Garin masih dalam tingkat kreatifnya yang wajar. ia toh berhasil banyak dalam memberikan paduan adegan yang menyentuh. Kita lihat juga, bagaimana kerjasamanya Dwiki Dharmawan selaku penata musiknya. Saat Mayang dan Harris berada dalam kamar, Topan berada di luar. Dalam hujam, Topan memainkan harmonika di atas komidi putar. Pelan tapi menyayat, terdengar irama blues mengiring adegan itu. Begitu melarutkan hati dan berkesan. Dwiki, pemusik jazz dari Krakatau ini, mampu memberikan aksentuasi. ia juga bisa menahan diri, untuk tidak terus menerus masuk. Pilihan pada orkestrasi klasik, membuat Garin memilih Dwiki, bukan Idris Sardi. Siasat yang jitu. Dewan juri FFI 1991 jeli, menilai Dwiki lah yang berhak menerima Citra untuk penata musik terbaik FFI 1991. Namun dalam soal pemeranan, Garin terlalu banyak ambil resiko. Apalagi Rizky Erzet Theo dan Alm. Adjie Massaid, tak mampu menjaga staminanya. Pemeran Mayang dan Harris ini, kurang mampu menguaai emosi. Kelemahan elementer ini, terletak pada kapasitas aktingnya. Itu terjadi juga pada Tio Pakusadewo. Tapi karakter Topan, yang gagah dan spontan, masih dikenal Tio. 
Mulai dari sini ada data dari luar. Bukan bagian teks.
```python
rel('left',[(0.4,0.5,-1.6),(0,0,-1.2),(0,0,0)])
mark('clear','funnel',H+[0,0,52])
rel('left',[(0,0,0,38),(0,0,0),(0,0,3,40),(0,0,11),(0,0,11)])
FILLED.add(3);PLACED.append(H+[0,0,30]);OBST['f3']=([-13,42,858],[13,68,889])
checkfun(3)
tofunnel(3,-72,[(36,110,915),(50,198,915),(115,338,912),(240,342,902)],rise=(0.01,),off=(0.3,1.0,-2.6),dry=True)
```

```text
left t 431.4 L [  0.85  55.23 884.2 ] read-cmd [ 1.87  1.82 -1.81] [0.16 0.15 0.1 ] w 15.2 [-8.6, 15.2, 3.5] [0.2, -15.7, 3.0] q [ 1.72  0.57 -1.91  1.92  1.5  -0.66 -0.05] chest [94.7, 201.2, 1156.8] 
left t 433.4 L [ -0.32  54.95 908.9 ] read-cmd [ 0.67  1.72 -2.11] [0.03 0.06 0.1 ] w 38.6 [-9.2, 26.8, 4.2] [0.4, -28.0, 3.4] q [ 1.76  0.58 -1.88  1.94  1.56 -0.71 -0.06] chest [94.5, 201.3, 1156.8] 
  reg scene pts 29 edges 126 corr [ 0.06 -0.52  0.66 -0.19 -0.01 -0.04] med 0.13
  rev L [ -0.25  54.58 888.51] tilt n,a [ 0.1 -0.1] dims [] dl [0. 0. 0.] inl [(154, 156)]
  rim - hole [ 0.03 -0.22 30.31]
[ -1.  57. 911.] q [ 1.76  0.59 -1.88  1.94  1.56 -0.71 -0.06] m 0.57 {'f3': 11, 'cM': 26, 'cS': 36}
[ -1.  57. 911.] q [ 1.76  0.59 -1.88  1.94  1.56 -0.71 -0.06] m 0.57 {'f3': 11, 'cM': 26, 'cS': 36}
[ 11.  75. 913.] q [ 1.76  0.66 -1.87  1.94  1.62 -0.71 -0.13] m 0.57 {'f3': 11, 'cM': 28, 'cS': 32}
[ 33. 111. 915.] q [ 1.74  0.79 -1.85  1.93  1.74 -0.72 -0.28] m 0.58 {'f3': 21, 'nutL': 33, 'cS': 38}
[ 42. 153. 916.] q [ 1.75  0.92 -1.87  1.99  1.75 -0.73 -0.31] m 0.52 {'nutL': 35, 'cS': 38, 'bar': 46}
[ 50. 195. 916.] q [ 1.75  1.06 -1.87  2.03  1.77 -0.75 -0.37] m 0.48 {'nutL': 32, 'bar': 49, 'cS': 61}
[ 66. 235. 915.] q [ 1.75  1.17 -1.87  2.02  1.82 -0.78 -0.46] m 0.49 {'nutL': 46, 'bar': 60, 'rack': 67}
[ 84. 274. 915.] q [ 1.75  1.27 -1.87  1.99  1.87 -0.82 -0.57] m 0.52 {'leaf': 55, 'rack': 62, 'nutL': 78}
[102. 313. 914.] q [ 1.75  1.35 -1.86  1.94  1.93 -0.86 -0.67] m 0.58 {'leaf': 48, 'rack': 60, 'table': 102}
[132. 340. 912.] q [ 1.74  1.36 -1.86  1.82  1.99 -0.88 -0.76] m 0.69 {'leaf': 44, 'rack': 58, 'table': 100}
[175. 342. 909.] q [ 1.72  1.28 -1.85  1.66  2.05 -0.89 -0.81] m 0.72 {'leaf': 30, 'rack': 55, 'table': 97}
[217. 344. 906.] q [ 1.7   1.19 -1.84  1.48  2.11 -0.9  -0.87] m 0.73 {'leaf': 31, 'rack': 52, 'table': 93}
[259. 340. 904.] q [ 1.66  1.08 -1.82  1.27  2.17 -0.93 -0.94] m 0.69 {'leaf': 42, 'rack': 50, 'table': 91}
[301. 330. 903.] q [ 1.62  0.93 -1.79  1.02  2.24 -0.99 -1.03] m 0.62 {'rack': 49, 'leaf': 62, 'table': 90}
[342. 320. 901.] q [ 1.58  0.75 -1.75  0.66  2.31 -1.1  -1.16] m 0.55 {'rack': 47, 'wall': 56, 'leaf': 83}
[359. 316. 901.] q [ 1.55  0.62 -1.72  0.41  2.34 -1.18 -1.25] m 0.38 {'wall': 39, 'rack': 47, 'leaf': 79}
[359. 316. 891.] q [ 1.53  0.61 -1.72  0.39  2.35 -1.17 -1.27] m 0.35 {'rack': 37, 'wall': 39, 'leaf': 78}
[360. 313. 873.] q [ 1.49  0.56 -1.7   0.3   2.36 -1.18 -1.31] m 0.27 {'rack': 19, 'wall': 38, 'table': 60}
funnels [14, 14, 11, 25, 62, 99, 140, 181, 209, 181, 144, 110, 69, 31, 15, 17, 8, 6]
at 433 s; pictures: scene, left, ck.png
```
Secara garis besar, karya perdana Garin Nugroho mempunyai beberapa keistimewaan yang patut ditonjolkan. Sangatlah pantas film ini ditempatkan sebagai film terbaik FFI 1991 ditambah dengan meraih Citra untuk segi-segi teknis lainnya. Kehadiran Garin Nugroho di industri perfilman Indonesia, mejadi fenomena menarik bagi perjuangan kita menegakkan gengsi perfilman nasional. Setelah era Teguh Karya, Arifin C Noer, Wim Umboh, Sjuman Djaya, lalu muncul seorang Garin Nugroho yang mmeiliki potensi yang sangat besar. Hal ini terbukti, dengan konsistensi Garin Nugroho, setelah film Cinta Dalam Sepotong Roti, menghasilkan karya-karya berkualitas dan juga membawa nama Indonesia ke kancah internasional.